Pirates and Stormtroopers

Image by Stéfan, shared via a Creative Commons licence

Cards on the table, music means a lot to me. It’s scored many critical moments of my life so far, and papered over the cracks in the boring bits. Music has brought me back from the edge, when I felt like my brain was going to leap out of my head, music has set me far freer than alcohol ever has, whisky helps, but give me a dirty rock club, heat, smoke, lights and I will dance until I can’t breathe, until I feel like I could disappear.

For every heart break, there’s a song that goes with it, for every break up, an album you have to reclaim, for every beautiful moment, a piece of music. Music is reciprocal, it’s shared, it brings people together, it makes moments, and it is inspired by them. It is an essential form that talks to us of the universal; rhythm scores our lives, all life.

(here’s a Spotify playlist of all those songs)

I like music, you get that. But I would have heard none of the tracks above had it not been for file-sharing. I am not poor, not in real terms, I have a roof over my head, food in the fridge, an education. But my food budget for the past two years was something between £7.50 and £10 a week, I have roughly zero disposable income. I download files. Illegally. So does almost everyone I know. If you took that music away from me, you’d be taking away the thickness of experience. You’d be halving the substance of my memories.

This is a blog in reaction to Peter Mandleson’s threat to cut off internet access to persistent file-sharers.  There are two questions here; one is it legal, two, is it useful?

Despite the fact that the in depth Digital Britain report released in June 09 ruled out cutting off P2P sharers (“The most draconian penalty considered at the time was to slow down a persistent filesharer’s broadband connection”. Source) Peter Mandleson has since announced a new plan that

Calls for the secretary of state to be given the power to direct the communications regulator Ofcom to implement technical measures against illegal peer-to-peer filesharing.
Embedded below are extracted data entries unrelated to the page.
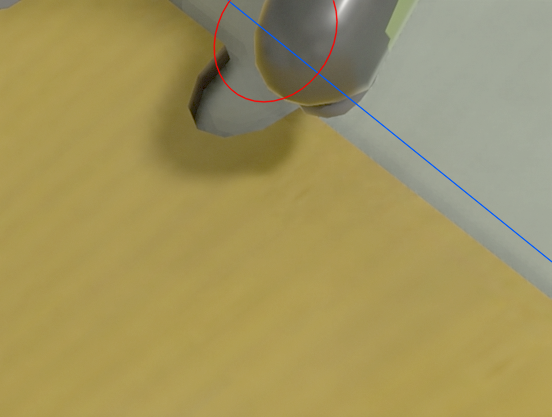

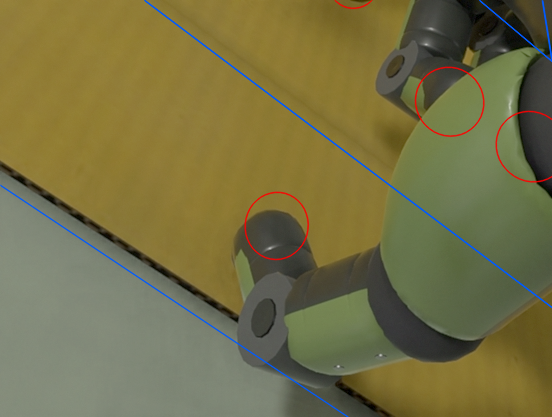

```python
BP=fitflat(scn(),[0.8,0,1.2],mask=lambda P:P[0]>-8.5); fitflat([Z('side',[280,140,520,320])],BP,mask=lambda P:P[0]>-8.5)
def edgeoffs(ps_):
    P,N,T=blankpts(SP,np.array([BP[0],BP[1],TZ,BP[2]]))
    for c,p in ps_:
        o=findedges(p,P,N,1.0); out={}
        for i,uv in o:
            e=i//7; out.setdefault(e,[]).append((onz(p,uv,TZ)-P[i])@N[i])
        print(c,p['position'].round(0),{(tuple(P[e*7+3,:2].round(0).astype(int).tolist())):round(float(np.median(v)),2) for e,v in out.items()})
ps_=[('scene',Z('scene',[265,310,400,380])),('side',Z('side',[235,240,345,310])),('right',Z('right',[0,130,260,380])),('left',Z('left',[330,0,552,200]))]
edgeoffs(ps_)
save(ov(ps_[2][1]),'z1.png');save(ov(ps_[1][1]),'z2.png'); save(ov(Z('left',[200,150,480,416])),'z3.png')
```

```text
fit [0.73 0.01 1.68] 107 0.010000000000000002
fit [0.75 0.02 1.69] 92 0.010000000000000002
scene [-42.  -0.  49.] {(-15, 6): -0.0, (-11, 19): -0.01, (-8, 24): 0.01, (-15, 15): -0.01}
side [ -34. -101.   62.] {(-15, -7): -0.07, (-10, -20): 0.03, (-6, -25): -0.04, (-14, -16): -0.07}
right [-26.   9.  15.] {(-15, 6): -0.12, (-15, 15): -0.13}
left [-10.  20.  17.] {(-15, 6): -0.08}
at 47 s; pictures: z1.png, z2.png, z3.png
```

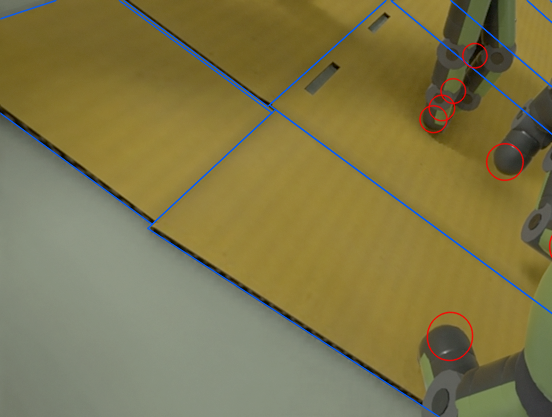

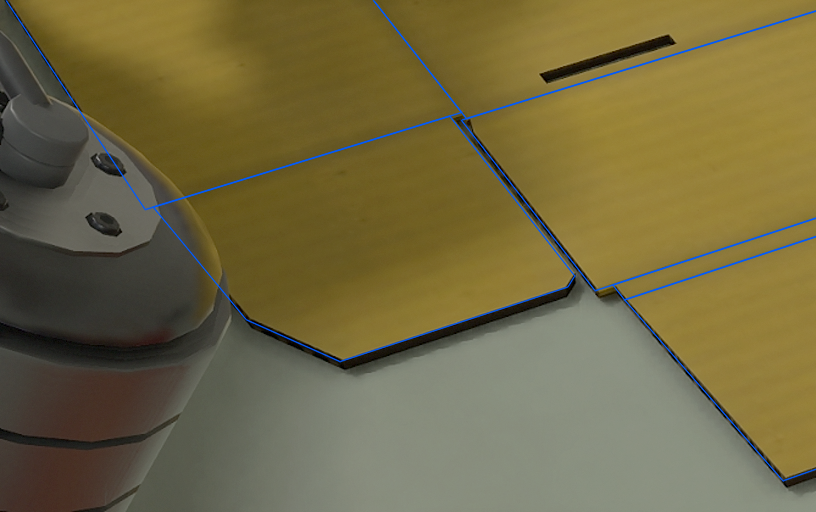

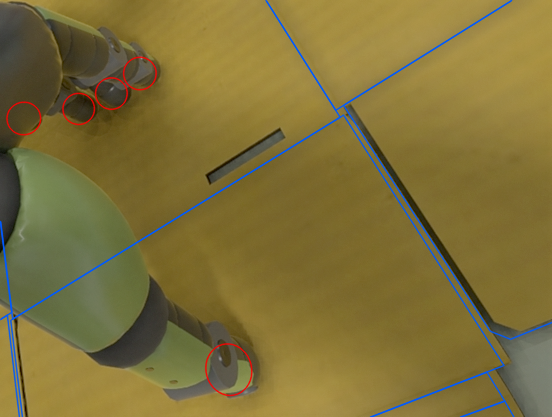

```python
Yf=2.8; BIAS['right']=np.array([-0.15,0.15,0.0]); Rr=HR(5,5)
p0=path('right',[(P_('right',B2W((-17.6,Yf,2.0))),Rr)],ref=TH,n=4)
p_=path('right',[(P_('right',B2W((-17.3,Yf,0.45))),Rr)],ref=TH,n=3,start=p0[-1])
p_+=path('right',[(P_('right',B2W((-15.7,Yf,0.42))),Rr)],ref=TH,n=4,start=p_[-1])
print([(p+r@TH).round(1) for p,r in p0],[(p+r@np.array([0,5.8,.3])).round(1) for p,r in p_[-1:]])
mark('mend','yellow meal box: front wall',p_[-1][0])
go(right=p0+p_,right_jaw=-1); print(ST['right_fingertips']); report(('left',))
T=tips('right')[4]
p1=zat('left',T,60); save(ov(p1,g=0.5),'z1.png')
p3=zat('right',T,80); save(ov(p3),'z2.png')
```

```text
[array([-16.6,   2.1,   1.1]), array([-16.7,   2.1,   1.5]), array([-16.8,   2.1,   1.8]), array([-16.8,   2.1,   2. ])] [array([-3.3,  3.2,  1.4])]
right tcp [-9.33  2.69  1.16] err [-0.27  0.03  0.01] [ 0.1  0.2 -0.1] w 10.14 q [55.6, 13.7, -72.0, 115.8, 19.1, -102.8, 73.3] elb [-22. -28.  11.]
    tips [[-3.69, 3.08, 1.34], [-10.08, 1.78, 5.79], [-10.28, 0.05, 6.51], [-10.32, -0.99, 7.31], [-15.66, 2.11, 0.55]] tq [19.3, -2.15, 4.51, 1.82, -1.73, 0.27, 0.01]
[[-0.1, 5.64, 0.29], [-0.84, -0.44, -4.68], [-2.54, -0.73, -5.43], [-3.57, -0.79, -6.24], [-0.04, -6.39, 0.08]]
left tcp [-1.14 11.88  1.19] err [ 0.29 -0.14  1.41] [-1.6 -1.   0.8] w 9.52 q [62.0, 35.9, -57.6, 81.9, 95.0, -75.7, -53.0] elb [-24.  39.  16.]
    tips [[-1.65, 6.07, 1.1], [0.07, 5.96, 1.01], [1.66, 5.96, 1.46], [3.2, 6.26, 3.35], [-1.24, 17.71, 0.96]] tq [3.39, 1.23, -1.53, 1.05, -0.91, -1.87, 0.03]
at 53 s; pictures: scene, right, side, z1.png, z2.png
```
Source

So, is it legal? There’s quite a strong argument against these measures in terms of them being unenforceable – you cannot cut off 7 million people’s internet connections without due process of law. (I shouldn’t have to say this but) you cannot assume guilt; it’s perfectly easy to piggy back on unsecured wireless connections, just as it is possible that a connection is shared by a building, a family, a business. Is Mandleson proposing to process each illegal filesharer through the justice system? (And at the cost of the taxpayer – “Her Majesty’s Court System currently holds 200,000 criminal cases per year” source – how is it going to deal with millions)? Or is he advocating a form of marshal law, where ISPs are sheriffs, and users are guilty until proven innocent?

The second argument against the idea is that it actually directly contravenes our human rights under EU legislation:

Disconnecting people from the internet does not fully comply with EU legislation. In fact it directly contravenes EU legislation. I am referring to amendment 138/46 which […] declared that access to the internet was a fundamental human right. source

The action also contravenes what was pretty much the whole conclusion of the Digital Britain report: that broadband internet access was a right, not a privilege.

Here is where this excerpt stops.